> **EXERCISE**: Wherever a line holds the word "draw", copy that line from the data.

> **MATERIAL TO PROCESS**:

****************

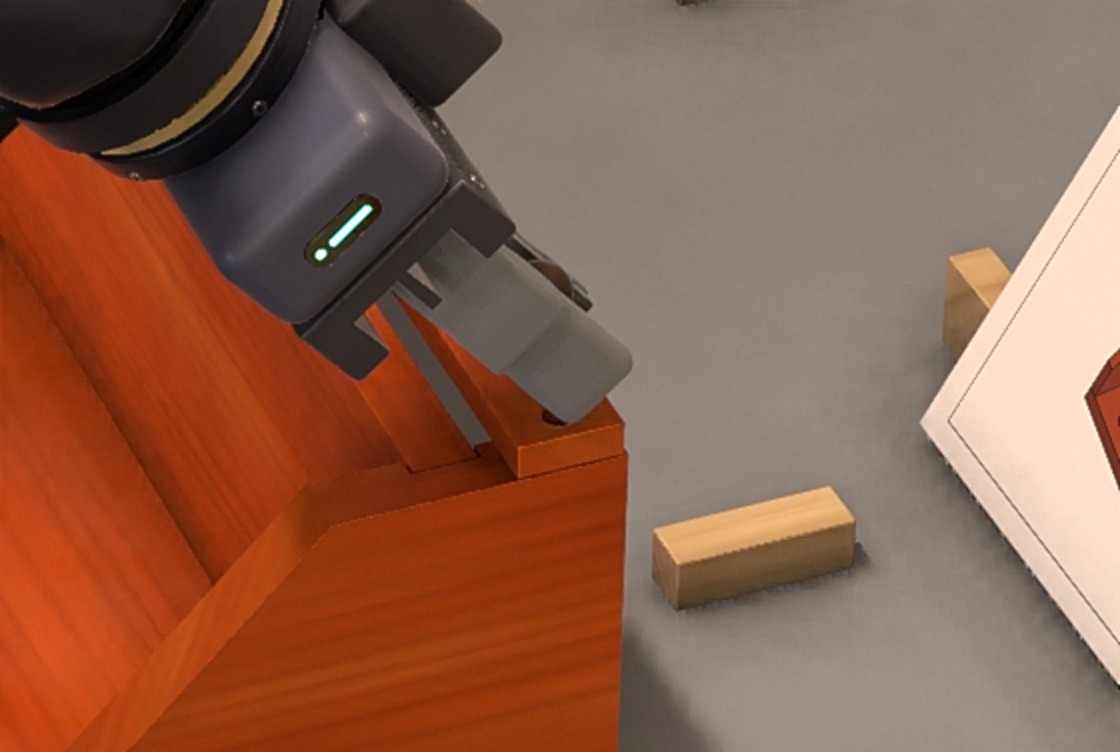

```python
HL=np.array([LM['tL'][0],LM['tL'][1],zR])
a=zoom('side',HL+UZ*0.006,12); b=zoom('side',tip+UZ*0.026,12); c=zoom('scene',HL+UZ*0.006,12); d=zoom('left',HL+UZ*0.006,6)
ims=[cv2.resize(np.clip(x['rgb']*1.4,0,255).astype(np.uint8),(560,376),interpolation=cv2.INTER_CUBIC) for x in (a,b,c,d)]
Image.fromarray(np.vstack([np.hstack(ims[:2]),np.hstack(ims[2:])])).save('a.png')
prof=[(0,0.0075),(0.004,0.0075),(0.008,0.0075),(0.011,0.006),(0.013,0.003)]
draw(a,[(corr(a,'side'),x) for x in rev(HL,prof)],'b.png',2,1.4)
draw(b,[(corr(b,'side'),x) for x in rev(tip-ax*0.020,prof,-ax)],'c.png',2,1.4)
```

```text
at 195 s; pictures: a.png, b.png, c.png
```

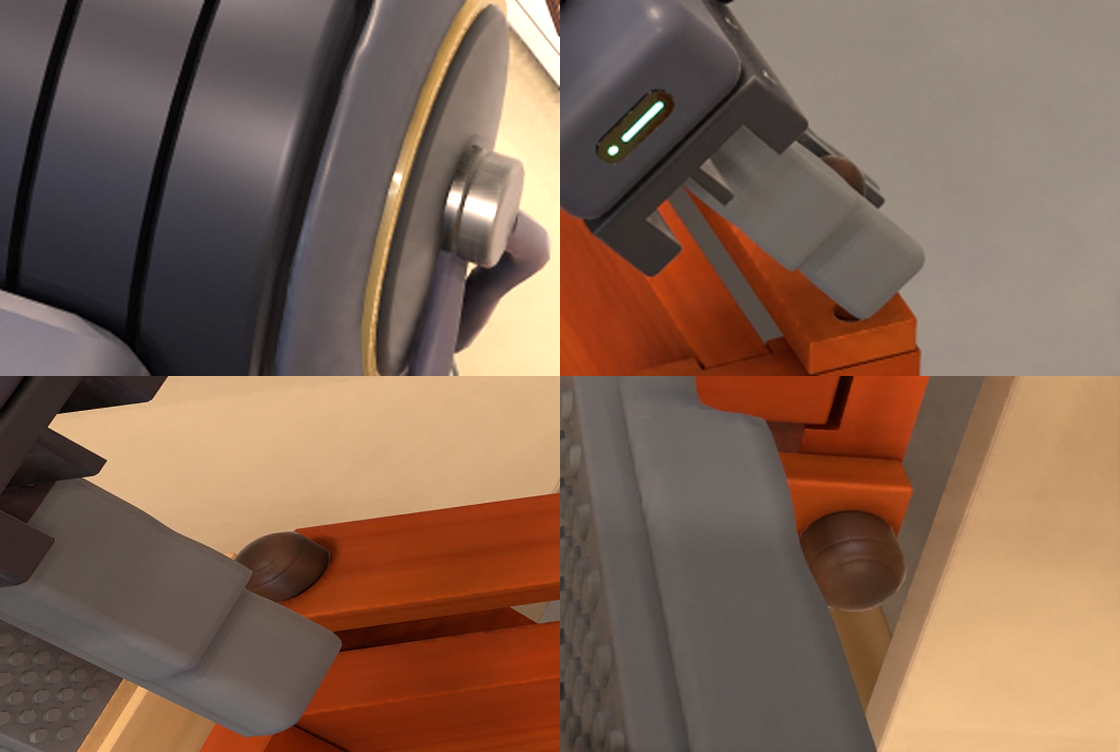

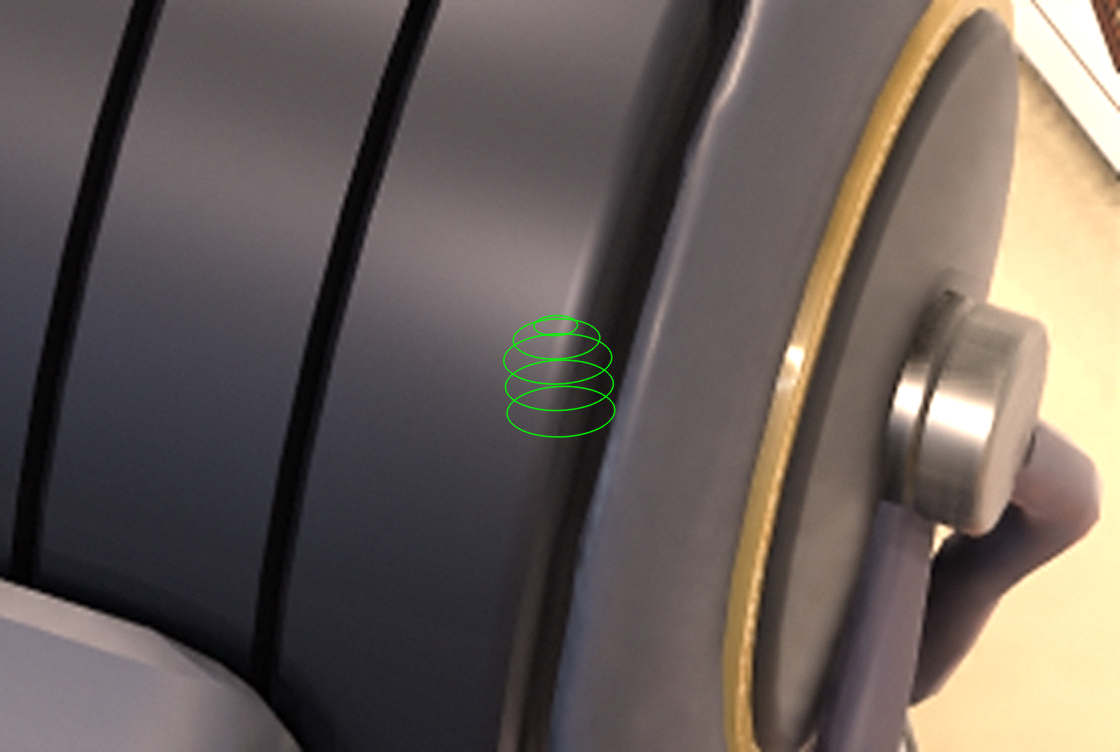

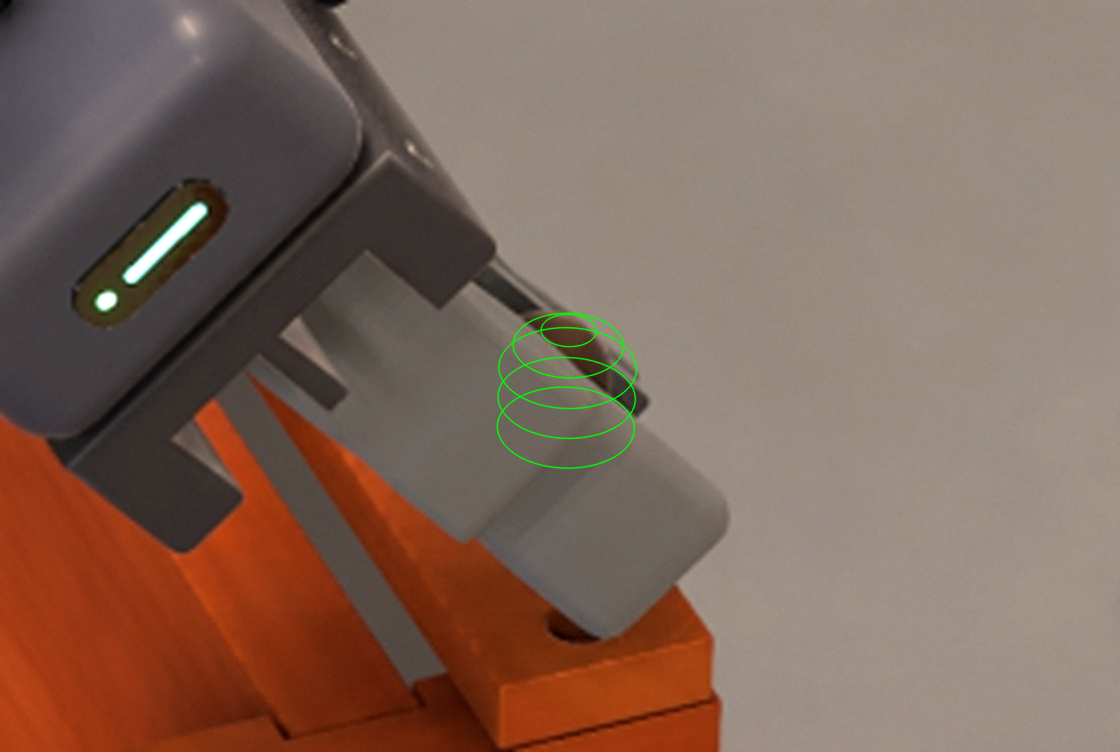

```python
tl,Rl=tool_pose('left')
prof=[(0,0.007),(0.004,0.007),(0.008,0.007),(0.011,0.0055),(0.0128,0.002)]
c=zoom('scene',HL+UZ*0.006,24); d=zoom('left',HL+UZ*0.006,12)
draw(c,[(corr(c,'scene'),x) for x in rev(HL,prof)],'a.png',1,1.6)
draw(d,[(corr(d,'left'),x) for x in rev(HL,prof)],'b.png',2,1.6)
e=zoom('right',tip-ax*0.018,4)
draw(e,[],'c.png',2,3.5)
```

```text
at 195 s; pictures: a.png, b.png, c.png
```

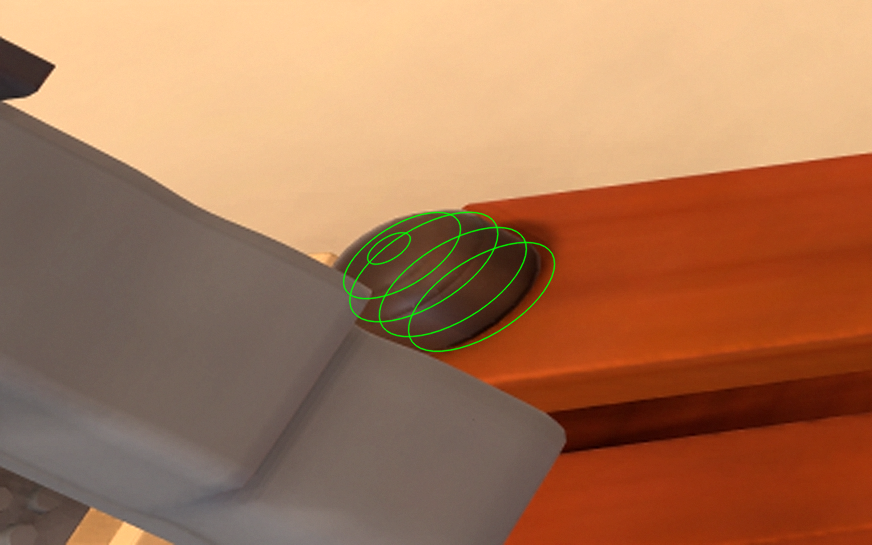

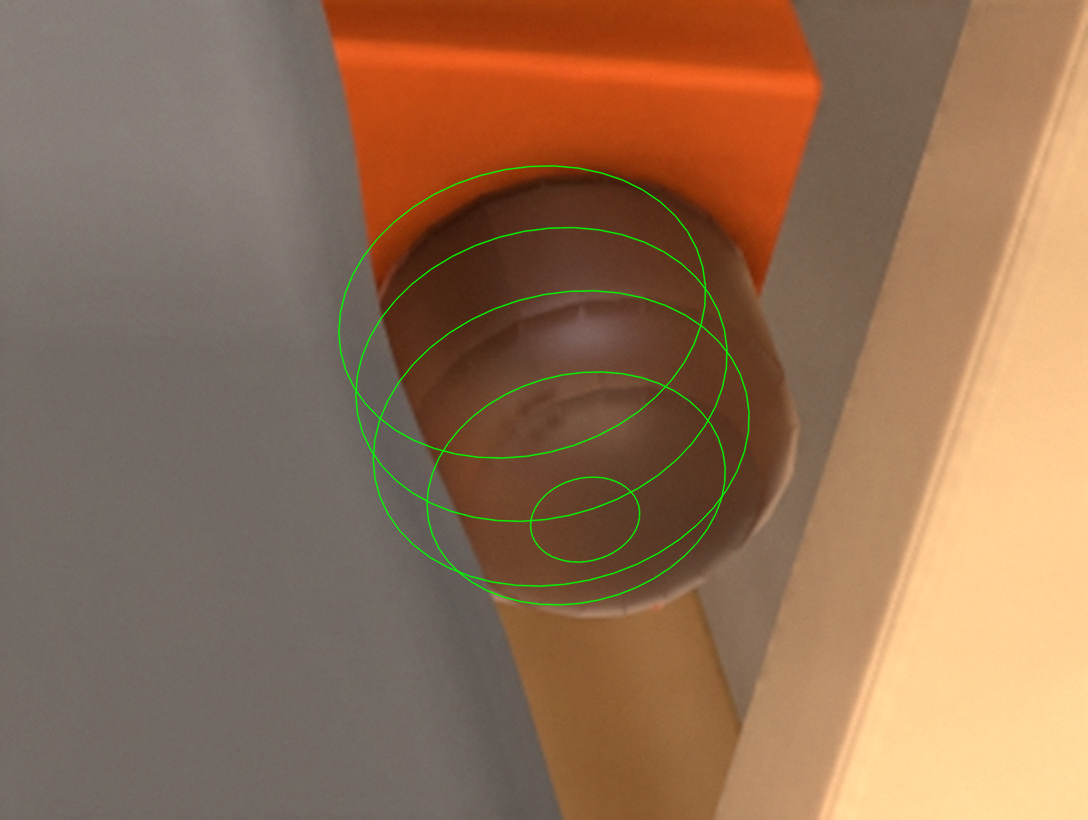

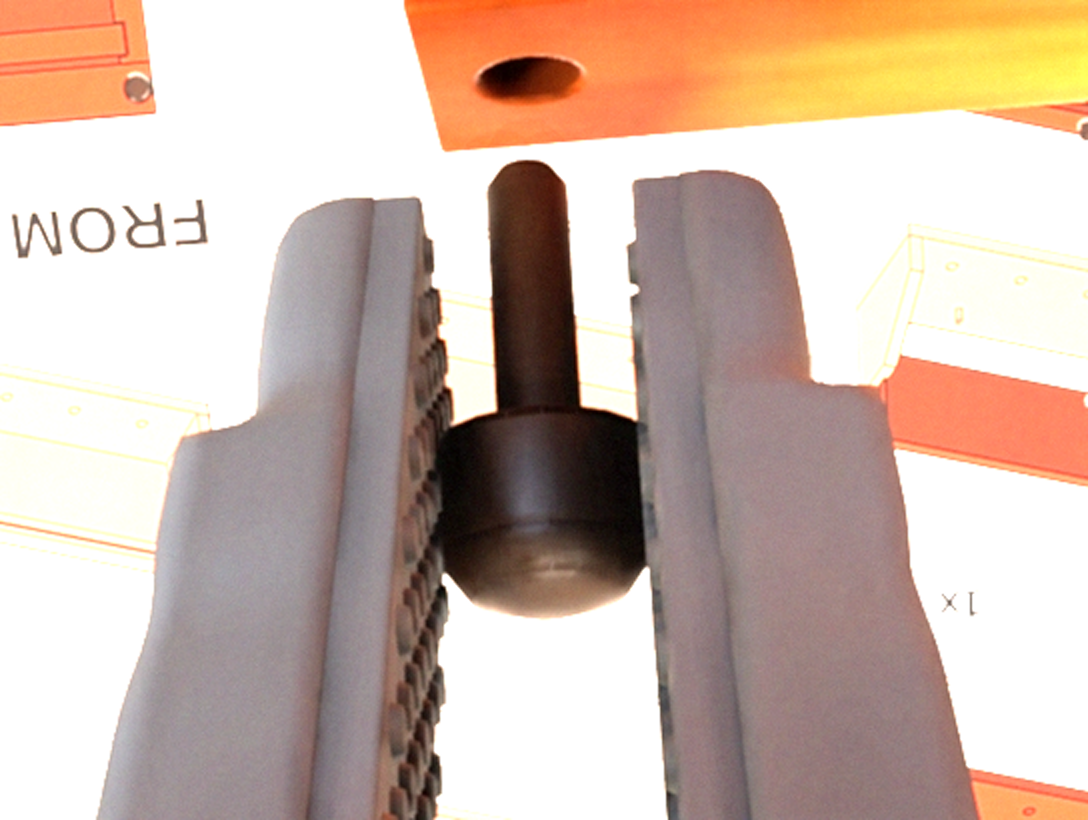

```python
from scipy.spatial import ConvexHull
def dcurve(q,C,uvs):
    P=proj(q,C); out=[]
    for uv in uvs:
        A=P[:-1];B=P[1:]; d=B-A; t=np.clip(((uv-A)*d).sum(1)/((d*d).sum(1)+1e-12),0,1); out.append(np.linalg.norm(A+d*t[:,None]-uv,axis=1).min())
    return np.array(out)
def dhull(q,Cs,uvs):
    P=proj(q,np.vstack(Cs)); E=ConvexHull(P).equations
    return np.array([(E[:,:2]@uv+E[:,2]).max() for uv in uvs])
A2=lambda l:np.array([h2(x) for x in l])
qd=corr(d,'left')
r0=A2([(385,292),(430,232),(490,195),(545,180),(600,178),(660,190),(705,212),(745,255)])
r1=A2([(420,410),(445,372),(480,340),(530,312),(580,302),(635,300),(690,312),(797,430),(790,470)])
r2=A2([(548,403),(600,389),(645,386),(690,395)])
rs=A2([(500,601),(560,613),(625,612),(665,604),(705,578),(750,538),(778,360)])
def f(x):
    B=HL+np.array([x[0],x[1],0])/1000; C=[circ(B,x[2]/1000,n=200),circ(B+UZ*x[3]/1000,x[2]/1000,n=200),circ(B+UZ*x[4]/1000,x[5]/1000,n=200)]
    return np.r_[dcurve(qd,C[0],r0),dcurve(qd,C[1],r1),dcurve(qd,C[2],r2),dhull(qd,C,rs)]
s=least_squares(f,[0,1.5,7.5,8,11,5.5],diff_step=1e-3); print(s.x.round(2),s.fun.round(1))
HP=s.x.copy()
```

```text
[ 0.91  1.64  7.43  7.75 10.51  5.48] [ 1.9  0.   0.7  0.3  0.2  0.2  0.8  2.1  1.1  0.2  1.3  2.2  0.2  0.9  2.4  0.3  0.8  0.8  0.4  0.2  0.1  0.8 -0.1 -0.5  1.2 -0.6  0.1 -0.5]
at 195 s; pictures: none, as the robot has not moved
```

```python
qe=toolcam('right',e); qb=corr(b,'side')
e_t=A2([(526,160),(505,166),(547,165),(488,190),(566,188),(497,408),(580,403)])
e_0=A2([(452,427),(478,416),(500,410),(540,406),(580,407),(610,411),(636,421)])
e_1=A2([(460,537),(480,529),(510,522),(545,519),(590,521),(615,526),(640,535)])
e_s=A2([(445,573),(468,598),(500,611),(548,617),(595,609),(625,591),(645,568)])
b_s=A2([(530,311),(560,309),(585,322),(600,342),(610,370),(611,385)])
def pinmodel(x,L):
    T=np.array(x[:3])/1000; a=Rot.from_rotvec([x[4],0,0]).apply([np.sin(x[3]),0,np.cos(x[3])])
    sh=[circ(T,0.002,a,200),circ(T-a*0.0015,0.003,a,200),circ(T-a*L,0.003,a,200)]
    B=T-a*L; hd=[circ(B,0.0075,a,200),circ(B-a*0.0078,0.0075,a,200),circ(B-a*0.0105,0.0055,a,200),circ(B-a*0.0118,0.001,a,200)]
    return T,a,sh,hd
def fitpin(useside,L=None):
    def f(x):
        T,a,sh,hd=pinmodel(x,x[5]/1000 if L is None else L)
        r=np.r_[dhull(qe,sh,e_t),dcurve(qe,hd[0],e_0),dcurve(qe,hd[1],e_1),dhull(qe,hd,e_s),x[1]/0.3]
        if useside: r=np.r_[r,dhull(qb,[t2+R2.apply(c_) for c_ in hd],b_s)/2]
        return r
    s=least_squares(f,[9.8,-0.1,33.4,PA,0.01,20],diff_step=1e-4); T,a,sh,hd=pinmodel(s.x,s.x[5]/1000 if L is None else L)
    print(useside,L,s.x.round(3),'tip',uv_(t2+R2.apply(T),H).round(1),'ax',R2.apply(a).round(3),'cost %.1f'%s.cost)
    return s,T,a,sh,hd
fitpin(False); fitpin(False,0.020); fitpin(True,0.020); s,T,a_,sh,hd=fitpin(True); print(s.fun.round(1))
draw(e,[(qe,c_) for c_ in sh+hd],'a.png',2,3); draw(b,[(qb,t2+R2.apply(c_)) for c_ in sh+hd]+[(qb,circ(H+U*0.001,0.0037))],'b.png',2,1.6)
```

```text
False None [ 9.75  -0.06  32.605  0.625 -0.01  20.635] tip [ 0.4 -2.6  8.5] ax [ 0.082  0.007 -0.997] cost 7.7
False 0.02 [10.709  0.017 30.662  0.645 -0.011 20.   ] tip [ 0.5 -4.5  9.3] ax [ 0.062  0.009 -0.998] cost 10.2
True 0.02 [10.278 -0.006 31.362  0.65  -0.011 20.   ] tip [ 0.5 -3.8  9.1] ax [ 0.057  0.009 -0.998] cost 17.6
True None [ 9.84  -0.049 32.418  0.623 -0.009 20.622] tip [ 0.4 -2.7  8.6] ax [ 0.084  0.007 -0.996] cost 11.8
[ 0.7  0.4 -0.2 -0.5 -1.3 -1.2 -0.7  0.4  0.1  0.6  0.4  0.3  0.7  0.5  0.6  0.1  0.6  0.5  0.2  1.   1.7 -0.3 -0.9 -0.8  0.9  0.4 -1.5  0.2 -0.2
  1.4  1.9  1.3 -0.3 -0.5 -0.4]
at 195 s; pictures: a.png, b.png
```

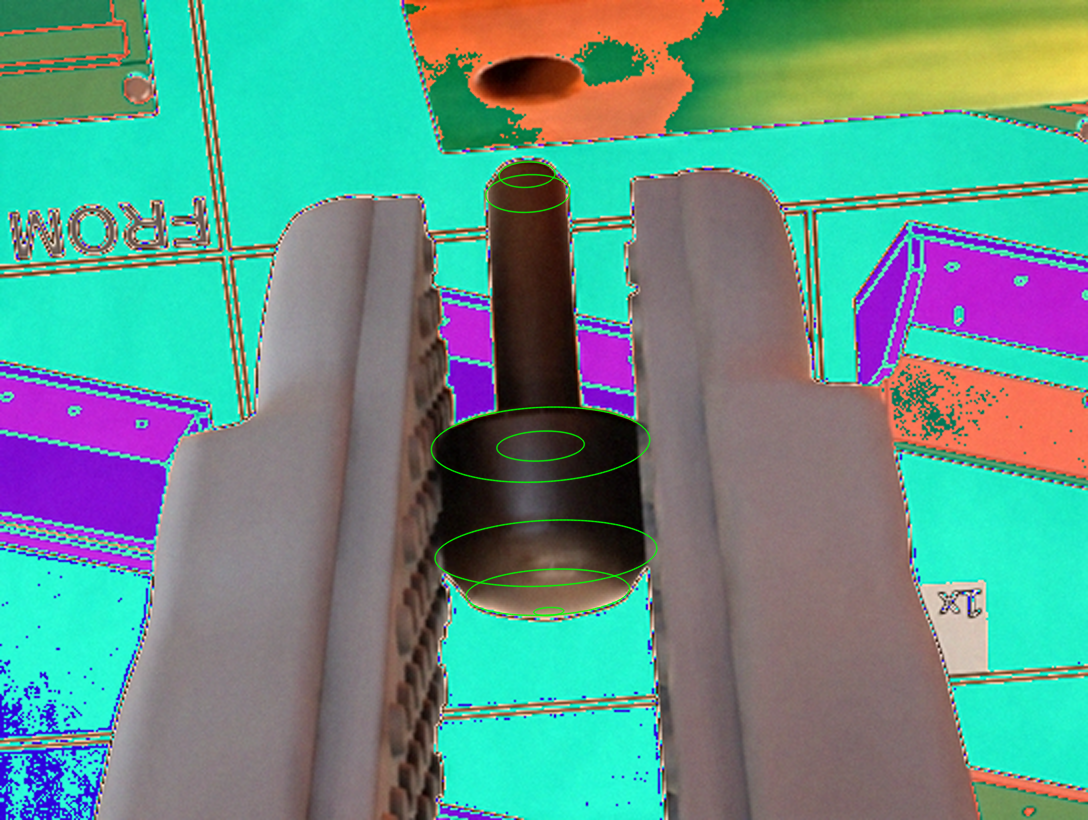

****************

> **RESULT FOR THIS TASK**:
draw(a,[(corr(a,'side'),x) for x in rev(HL,prof)],'b.png',2,1.4)
draw(b,[(corr(b,'side'),x) for x in rev(tip-ax*0.020,prof,-ax)],'c.png',2,1.4)
draw(c,[(corr(c,'scene'),x) for x in rev(HL,prof)],'a.png',1,1.6)
draw(d,[(corr(d,'left'),x) for x in rev(HL,prof)],'b.png',2,1.6)
draw(e,[],'c.png',2,3.5)
draw(e,[(qe,c_) for c_ in sh+hd],'a.png',2,3); draw(b,[(qb,t2+R2.apply(c_)) for c_ in sh+hd]+[(qb,circ(H+U*0.001,0.0037))],'b.png',2,1.6)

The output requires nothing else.